Si tu le demandes d'un coeur pieux et le corps prosterné,
tu obtiendras, pécheur, du Christ le pardon de tes crimes.
Foule sans hésiter le seuil du temple saint,
la sainte grâce du Christ accorde tout au croyant.
Le pieux abbé-ministre avait fait ces portes du sanctuaire,
sur l'ordre d'Aton, vénérable abbé des frères.
Passant, toi qui entres dans ce temple, intercède pour lui
Afin que Dieu Tout-Puissant l'ait partout en sa garde.
Le premier vers rappelle la formule que l'on récite à l' introït de la messe de dédicace et qui est directement issu de la Genèse (XXVIII, 17) "Quam terribilis est, inquit, locus iste! Non est hic aliud nisi domus Dei et porta caeli".

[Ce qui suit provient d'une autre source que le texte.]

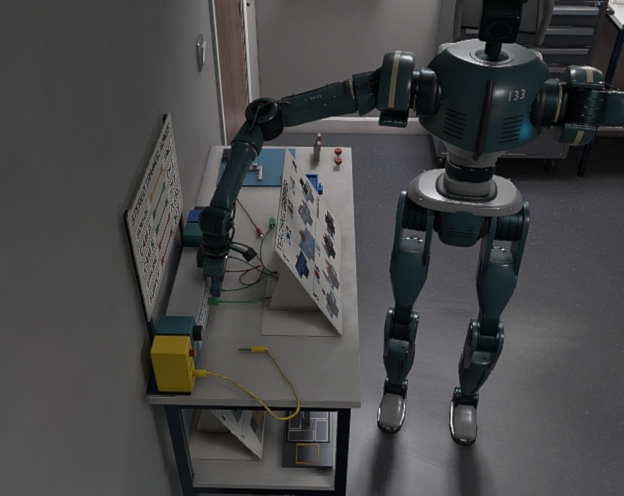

L'avant-dernier vers interpelle le fidèle, voyageur ou pèlerin se rendant au sanctuaire pour demander des prières. Ce genre de formule se retrouvera sous des formes analogues tout au long de cette étude et tendrait à montrer, dans le cas présent, que cette épigramme fut effectivement gravée.
L'abbe Aton est cité à plusieurs reprises par Alcuin. Successeur d'Aper vers 794, parent de Louis le Pieux, il signe comme témoin la charte de fondation de l'abbaye de Nouaillé, le 3 août 794, ainsi que, pour ce même monastère, l'acte de mars 799[*].
Cette même année il occupe le siège épiscopal de Saintes. Ce fut peut-être à cette époque qu'Alcuin composa son poème. En effet, le dernier vers s'expliquerait mal si Aton était décédé, mais pourrait fort bien se comprendre si ce prélat avait quitté la ville. Un autre argument concourt à étayer l'hypothèse. La présence d'un personnage portant le titre de abba-minister laisse supposer que l'abbé Aton, appelé à d'autres fonctions, aurait, tout en conservant sa charge abbatiale, désigné un religieux pour administrer en son nom l'abbaye. Largeault suggère que ce religieux serait Bodosindus qui souscrit le premier après Aton dans la charte de 799, avec le titre de custos sepulchri sancti Hilarii[*].